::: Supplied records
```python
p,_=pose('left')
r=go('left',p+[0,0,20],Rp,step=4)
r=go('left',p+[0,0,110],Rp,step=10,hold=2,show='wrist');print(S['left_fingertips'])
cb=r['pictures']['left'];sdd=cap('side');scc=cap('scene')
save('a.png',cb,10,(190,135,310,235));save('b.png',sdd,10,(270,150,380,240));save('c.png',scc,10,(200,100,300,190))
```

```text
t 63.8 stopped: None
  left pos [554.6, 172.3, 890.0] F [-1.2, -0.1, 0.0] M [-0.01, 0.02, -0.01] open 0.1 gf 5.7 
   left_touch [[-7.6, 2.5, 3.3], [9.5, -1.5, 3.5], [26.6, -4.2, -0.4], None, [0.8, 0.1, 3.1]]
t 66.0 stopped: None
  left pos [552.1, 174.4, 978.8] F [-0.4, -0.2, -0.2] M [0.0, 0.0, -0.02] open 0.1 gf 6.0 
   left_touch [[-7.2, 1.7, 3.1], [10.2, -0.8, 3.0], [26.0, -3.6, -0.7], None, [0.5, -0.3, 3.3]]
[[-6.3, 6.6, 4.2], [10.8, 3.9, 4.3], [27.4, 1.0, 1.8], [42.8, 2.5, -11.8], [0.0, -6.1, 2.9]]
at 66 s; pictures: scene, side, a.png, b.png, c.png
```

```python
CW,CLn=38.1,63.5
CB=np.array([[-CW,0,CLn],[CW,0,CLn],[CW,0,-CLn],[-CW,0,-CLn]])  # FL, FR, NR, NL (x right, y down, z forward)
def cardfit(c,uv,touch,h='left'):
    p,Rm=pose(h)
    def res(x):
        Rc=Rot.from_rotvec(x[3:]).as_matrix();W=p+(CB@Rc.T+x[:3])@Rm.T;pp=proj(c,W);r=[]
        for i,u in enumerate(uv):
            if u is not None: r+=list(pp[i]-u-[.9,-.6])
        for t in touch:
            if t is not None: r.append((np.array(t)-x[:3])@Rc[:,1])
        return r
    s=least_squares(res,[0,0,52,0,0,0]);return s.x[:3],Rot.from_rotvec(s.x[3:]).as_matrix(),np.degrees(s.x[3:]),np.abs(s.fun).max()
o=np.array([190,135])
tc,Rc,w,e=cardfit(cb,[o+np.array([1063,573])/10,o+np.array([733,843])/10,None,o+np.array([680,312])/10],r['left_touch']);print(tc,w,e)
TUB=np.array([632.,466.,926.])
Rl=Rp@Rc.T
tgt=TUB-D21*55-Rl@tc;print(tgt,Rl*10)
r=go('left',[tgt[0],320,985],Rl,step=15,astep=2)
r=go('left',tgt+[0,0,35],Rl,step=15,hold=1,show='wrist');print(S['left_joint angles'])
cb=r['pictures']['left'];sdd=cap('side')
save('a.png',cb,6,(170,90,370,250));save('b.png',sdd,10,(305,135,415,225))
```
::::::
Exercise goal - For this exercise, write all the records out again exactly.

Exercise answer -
```python
p,_=pose('left')
r=go('left',p+[0,0,20],Rp,step=4)
r=go('left',p+[0,0,110],Rp,step=10,hold=2,show='wrist');print(S['left_fingertips'])
cb=r['pictures']['left'];sdd=cap('side');scc=cap('scene')
save('a.png',cb,10,(190,135,310,235));save('b.png',sdd,10,(270,150,380,240));save('c.png',scc,10,(200,100,300,190))
```

```text
t 63.8 stopped: None
  left pos [554.6, 172.3, 890.0] F [-1.2, -0.1, 0.0] M [-0.01, 0.02, -0.01] open 0.1 gf 5.7 
   left_touch [[-7.6, 2.5, 3.3], [9.5, -1.5, 3.5], [26.6, -4.2, -0.4], None, [0.8, 0.1, 3.1]]
t 66.0 stopped: None
  left pos [552.1, 174.4, 978.8] F [-0.4, -0.2, -0.2] M [0.0, 0.0, -0.02] open 0.1 gf 6.0 
   left_touch [[-7.2, 1.7, 3.1], [10.2, -0.8, 3.0], [26.0, -3.6, -0.7], None, [0.5, -0.3, 3.3]]
[[-6.3, 6.6, 4.2], [10.8, 3.9, 4.3], [27.4, 1.0, 1.8], [42.8, 2.5, -11.8], [0.0, -6.1, 2.9]]
at 66 s; pictures: scene, side, a.png, b.png, c.png
```

```python
CW,CLn=38.1,63.5
CB=np.array([[-CW,0,CLn],[CW,0,CLn],[CW,0,-CLn],[-CW,0,-CLn]])  # FL, FR, NR, NL (x right, y down, z forward)
def cardfit(c,uv,touch,h='left'):
    p,Rm=pose(h)
    def res(x):
        Rc=Rot.from_rotvec(x[3:]).as_matrix();W=p+(CB@Rc.T+x[:3])@Rm.T;pp=proj(c,W);r=[]
        for i,u in enumerate(uv):
            if u is not None: r+=list(pp[i]-u-[.9,-.6])
        for t in touch:
            if t is not None: r.append((np.array(t)-x[:3])@Rc[:,1])
        return r
    s=least_squares(res,[0,0,52,0,0,0]);return s.x[:3],Rot.from_rotvec(s.x[3:]).as_matrix(),np.degrees(s.x[3:]),np.abs(s.fun).max()
o=np.array([190,135])
tc,Rc,w,e=cardfit(cb,[o+np.array([1063,573])/10,o+np.array([733,843])/10,None,o+np.array([680,312])/10],r['left_touch']);print(tc,w,e)
TUB=np.array([632.,466.,926.])
Rl=Rp@Rc.T
tgt=TUB-D21*55-Rl@tc;print(tgt,Rl*10)
r=go('left',[tgt[0],320,985],Rl,step=15,astep=2)
r=go('left',tgt+[0,0,35],Rl,step=15,hold=1,show='wrist');print(S['left_joint angles'])
cb=r['pictures']['left'];sdd=cap('side')
save('a.png',cb,6,(170,90,370,250));save('b.png',sdd,10,(305,135,415,225))
```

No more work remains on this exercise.